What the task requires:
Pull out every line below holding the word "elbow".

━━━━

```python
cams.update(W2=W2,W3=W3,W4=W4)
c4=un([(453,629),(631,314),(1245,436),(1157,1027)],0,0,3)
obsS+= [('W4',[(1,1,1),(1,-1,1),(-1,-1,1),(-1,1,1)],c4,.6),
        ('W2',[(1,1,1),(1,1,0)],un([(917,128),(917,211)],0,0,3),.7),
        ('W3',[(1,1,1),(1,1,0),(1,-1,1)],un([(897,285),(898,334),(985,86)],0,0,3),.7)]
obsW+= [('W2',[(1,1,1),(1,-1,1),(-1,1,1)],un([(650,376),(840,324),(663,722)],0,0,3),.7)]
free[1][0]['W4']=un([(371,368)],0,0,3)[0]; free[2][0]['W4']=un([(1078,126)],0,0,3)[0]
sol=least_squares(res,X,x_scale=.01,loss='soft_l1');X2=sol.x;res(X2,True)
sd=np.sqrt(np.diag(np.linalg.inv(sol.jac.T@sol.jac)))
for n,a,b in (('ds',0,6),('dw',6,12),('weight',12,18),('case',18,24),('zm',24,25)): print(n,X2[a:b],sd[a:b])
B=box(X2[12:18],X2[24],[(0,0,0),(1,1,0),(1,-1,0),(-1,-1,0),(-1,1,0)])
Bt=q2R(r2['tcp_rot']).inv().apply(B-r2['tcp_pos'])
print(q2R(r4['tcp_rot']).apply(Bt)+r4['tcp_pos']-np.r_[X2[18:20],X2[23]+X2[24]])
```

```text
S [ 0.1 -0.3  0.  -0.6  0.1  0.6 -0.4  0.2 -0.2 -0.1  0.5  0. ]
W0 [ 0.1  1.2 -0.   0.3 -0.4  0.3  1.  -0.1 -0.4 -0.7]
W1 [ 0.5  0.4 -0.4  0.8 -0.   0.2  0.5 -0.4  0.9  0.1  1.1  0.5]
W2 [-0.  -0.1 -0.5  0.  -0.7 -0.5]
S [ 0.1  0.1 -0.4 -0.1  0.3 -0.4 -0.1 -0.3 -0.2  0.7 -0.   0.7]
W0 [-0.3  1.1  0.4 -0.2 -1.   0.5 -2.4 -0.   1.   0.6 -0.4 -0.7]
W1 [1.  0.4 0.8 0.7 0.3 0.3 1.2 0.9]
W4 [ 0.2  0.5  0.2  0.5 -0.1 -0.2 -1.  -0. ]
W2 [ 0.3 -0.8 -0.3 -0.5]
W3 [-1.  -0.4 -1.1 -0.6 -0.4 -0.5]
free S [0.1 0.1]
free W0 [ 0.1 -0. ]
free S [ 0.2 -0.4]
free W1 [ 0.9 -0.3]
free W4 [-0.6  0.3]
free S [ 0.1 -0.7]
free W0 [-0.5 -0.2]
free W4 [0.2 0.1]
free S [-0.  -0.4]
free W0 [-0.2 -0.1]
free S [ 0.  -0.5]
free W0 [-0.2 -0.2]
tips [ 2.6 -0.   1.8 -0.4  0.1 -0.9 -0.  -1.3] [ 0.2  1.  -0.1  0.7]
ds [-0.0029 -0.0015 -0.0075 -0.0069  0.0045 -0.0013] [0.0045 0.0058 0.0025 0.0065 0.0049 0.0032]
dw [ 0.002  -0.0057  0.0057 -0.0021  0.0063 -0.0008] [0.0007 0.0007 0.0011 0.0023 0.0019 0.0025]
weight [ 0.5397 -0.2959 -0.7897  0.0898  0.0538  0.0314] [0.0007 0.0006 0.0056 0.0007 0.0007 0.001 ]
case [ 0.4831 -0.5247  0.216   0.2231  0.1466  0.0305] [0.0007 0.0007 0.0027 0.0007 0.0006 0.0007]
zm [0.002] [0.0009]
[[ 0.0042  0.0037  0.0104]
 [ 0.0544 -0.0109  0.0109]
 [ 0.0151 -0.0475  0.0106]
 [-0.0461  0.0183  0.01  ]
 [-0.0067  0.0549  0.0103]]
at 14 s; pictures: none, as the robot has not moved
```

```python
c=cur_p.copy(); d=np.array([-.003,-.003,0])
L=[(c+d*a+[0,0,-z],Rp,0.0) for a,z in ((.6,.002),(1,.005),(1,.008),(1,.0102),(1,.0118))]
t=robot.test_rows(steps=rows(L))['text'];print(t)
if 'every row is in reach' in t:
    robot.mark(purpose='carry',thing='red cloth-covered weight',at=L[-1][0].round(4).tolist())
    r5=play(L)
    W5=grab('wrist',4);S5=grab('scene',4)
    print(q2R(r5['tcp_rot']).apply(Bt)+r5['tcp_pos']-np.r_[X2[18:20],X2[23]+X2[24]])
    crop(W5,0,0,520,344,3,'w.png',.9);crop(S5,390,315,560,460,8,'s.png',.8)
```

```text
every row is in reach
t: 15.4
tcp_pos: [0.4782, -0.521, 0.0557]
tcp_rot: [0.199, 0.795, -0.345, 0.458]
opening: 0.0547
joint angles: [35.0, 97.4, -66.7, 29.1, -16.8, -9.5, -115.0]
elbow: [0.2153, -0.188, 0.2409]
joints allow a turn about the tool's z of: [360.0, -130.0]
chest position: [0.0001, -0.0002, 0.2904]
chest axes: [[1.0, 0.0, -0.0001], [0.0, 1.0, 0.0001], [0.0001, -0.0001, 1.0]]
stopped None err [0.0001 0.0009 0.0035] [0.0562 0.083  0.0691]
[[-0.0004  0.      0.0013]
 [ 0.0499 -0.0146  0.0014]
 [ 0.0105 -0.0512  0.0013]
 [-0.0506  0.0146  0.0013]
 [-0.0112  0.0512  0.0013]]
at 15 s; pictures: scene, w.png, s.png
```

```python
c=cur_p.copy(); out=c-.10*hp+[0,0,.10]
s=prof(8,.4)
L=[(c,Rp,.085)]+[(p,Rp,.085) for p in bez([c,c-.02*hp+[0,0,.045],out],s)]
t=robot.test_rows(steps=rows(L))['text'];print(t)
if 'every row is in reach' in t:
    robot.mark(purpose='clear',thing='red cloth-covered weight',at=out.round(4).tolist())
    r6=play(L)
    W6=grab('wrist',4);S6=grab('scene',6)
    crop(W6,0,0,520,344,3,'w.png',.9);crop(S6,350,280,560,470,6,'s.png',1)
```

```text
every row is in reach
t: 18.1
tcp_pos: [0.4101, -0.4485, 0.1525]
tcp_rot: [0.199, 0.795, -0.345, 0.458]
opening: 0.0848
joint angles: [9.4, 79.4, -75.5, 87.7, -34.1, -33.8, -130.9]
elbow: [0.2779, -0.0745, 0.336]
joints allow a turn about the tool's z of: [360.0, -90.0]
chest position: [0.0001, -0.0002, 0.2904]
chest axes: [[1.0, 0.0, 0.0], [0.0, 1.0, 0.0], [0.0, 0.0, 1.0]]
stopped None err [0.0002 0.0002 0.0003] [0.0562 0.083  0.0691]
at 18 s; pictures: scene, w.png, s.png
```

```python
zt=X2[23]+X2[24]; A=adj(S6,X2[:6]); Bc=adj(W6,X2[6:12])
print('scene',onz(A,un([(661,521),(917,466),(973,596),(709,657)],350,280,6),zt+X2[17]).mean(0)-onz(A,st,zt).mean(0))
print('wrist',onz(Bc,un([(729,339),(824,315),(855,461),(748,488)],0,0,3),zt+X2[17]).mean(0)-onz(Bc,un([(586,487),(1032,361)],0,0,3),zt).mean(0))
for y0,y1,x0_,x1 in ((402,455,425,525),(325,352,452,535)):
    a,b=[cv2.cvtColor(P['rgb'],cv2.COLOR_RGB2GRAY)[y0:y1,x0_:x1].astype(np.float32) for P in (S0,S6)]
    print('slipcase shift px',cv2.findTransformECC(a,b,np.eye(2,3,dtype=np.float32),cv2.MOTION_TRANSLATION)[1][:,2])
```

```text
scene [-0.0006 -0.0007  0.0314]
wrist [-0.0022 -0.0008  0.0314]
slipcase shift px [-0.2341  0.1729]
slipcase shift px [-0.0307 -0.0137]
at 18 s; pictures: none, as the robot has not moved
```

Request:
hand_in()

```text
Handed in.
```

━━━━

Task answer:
elbow: [0.2153, -0.188, 0.2409]
elbow: [0.2779, -0.0745, 0.336]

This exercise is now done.